The various embodiments disclosed herein can be implemented as hardware, firmware, software, or any combination thereof. Moreover, the software may be implemented as an application program tangibly embodied on a program storage unit or computer readable medium consisting of parts, or of certain devices and/or a combination of devices. The application program may be uploaded to, and executed by, a machine comprising any suitable architecture. Preferably, the machine is implemented on a computer platform having hardware such as one or more central processing units (“CPUs”), a memory, and input/output interfaces. The computer platform may also include an operating system and microinstruction code. The various processes and functions described herein may be either part of the microinstruction code or part of the application program, or any combination thereof, which may be executed by a CPU, whether or not such a computer or processor is explicitly shown. In addition, various other peripheral units may be connected to the computer platform such as an additional data storage unit and a printing unit. Furthermore, a non-transitory computer readable medium is any computer readable medium except for a transitory propagating signal.

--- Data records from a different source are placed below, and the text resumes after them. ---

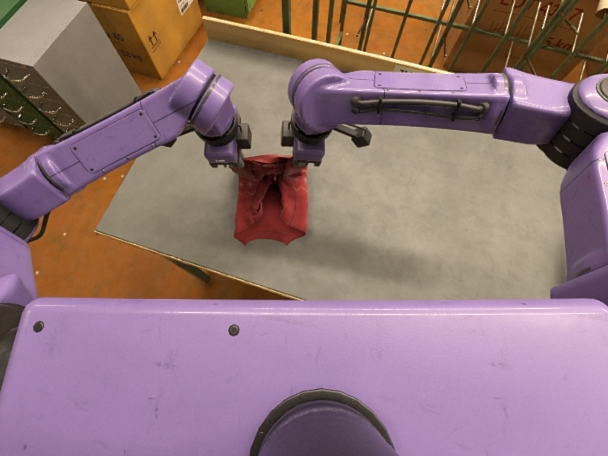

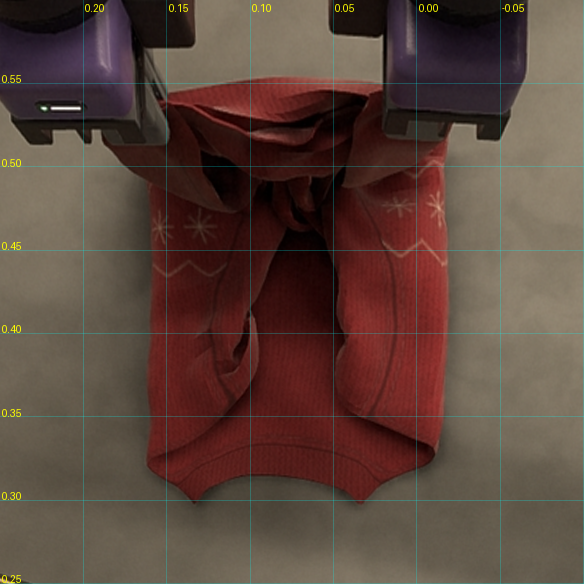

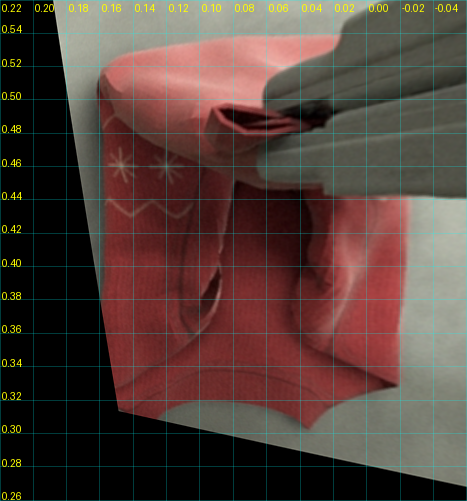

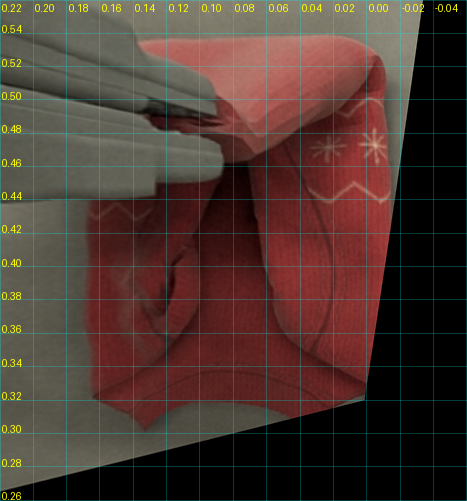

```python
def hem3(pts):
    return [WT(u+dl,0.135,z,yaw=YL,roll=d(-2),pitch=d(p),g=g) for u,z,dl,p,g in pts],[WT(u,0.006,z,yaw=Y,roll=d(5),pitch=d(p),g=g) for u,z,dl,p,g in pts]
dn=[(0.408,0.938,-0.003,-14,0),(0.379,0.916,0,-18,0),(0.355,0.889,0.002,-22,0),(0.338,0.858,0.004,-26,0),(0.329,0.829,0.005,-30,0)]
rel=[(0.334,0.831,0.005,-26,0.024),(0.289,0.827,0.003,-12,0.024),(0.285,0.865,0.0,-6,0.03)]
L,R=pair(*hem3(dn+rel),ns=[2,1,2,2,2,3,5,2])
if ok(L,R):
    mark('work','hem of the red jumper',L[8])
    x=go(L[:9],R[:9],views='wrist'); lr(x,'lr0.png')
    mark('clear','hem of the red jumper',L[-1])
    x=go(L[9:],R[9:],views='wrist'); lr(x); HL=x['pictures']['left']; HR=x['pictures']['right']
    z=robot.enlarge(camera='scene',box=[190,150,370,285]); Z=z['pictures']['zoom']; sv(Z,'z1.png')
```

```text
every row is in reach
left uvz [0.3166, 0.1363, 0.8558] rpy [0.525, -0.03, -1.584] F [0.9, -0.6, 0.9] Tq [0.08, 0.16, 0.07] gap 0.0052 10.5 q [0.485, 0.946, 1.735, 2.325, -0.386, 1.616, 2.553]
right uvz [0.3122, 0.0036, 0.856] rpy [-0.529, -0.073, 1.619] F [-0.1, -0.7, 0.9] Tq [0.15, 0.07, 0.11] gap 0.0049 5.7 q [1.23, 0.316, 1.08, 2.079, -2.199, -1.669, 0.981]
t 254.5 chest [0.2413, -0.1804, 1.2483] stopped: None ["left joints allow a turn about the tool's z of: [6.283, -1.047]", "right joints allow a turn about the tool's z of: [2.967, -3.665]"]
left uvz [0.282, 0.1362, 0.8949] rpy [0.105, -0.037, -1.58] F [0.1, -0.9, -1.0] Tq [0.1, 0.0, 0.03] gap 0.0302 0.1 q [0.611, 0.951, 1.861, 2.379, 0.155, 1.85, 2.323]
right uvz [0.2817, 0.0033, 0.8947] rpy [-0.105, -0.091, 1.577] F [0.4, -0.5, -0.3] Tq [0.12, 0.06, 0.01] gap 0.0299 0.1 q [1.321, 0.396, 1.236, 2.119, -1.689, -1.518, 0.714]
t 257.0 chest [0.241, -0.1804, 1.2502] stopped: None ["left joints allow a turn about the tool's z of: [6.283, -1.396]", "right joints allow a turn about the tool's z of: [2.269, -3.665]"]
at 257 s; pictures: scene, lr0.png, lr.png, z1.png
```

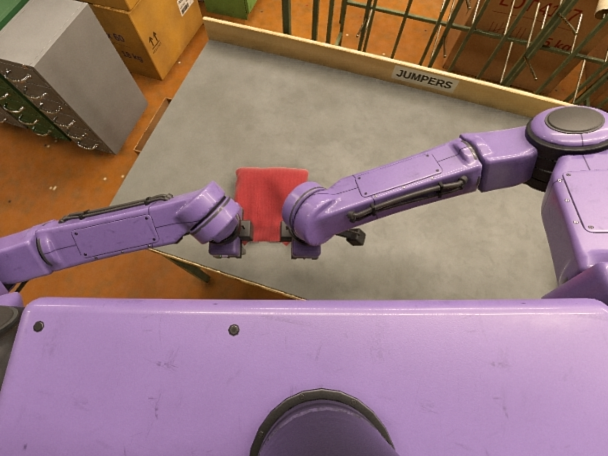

All examples and conditional language recited herein are intended for pedagogical purposes to aid the reader in understanding the principles of the disclosed embodiment and the concepts contributed by the inventor to furthering the art, and are to be construed as being without limitation to such specifically recited examples and conditions. Moreover, all statements herein reciting principles, aspects, and embodiments of the disclosed embodiments, as well as specific examples thereof, are intended to encompass both structural and functional equivalents thereof. Additionally, it is intended that such equivalents include both currently known equivalents as well as equivalents developed in the future, i.e., any elements developed that perform the same function, regardless of structure.

It should be understood that any reference to an element herein using a designation such as “first,” “second,” and so forth does not generally limit the quantity or order of those elements. Rather, these designations are generally used herein as a convenient method of distinguishing between two or more elements or instances of an element. Thus, a reference to first and second elements does not mean that only two elements may be employed there or that the first element must precede the second element in some manner. Also, unless stated otherwise, a set of elements comprises one or more elements.

As used herein, the phrase “at least one of” followed by a listing of items means that any of the listed items can be utilized individually, or any combination of two or more of the listed items can be utilized. For example, if a system is described as including “at least one of A, B, and C,” the system can include A alone; B alone; C alone; 2A; 2B; 2C; 3A; A and B in combination; B and C in combination; A and C in combination; A, B, and C in combination; 2A and C in combination; A, 3B, and 2C in combination; and the like.